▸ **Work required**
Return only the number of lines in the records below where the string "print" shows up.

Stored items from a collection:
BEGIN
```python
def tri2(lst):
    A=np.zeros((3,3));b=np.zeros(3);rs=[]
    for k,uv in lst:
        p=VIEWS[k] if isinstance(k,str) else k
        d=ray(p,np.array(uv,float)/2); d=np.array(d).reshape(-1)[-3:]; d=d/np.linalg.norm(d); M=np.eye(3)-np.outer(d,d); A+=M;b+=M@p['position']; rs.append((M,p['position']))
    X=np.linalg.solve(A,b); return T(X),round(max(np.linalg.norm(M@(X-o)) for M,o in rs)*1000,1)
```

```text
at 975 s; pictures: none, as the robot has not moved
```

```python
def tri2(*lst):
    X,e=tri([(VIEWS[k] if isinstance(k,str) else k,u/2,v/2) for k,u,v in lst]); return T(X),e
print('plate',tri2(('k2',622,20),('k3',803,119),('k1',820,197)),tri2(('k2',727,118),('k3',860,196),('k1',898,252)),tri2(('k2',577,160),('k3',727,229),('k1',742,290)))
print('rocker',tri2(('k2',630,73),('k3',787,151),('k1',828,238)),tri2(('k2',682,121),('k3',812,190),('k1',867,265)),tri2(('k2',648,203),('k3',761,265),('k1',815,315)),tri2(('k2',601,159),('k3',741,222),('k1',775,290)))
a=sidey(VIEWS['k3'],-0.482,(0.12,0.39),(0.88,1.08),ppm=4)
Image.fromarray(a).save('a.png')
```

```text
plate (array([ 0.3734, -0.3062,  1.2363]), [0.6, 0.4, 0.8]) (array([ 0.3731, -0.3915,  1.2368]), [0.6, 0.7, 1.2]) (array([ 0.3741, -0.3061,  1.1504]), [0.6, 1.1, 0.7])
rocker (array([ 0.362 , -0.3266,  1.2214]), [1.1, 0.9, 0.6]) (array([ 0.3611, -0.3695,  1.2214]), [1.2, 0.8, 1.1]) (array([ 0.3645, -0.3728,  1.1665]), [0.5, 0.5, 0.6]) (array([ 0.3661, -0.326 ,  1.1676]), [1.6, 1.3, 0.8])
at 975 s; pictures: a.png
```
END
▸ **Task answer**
2